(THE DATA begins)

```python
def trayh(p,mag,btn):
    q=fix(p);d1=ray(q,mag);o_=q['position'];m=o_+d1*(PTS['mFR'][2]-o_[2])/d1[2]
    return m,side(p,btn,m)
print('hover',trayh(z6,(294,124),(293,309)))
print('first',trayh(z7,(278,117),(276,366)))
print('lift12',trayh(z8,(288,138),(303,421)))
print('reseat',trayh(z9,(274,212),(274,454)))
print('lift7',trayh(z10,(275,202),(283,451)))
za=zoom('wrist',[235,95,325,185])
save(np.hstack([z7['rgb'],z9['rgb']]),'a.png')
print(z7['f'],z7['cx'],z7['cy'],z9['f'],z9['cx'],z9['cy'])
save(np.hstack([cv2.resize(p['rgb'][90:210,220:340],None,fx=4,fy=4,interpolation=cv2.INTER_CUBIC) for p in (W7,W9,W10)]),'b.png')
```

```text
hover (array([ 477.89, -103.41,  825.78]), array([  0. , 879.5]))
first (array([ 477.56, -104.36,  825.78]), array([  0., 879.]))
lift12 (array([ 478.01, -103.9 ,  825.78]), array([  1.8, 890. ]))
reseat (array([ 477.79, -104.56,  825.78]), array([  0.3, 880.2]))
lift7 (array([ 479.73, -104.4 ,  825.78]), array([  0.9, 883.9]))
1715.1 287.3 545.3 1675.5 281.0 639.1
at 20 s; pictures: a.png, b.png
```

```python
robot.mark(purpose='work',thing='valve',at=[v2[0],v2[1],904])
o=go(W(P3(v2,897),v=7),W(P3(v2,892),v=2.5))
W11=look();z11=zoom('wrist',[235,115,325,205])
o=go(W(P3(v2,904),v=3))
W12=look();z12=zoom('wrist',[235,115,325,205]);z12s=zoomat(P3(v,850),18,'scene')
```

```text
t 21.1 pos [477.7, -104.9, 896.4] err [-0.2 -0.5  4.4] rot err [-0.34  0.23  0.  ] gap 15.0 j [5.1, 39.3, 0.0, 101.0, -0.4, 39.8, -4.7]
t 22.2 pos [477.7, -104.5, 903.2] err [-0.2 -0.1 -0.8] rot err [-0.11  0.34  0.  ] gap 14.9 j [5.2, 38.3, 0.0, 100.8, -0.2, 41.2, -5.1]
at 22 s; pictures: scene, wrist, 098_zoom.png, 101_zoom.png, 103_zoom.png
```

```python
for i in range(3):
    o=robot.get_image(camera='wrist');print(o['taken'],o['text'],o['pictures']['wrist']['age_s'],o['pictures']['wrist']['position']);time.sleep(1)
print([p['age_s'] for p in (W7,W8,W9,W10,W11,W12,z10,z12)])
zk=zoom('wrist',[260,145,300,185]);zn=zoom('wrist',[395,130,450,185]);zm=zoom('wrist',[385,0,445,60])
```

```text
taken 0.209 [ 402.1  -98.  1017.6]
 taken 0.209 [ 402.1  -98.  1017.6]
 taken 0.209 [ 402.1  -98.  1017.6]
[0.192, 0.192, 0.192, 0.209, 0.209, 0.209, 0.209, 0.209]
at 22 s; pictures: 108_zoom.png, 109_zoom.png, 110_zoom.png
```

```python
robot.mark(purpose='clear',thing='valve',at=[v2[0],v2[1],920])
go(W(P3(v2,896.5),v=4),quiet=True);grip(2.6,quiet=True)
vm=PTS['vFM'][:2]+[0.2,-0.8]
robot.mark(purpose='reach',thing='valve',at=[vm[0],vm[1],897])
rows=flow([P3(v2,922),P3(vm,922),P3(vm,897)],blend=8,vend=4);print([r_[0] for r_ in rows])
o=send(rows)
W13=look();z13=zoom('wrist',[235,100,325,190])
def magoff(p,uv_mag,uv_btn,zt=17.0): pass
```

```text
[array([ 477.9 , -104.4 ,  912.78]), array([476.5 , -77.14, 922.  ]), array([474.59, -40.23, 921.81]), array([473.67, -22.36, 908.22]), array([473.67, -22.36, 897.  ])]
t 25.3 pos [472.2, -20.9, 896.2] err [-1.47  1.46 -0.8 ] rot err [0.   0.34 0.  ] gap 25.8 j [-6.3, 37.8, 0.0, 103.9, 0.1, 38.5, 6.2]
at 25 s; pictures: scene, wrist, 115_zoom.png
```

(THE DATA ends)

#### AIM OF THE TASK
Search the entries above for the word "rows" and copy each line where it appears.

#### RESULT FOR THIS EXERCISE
rows=flow([P3(v2,922),P3(vm,922),P3(vm,897)],blend=8,vend=4);print([r_[0] for r_ in rows])
o=send(rows)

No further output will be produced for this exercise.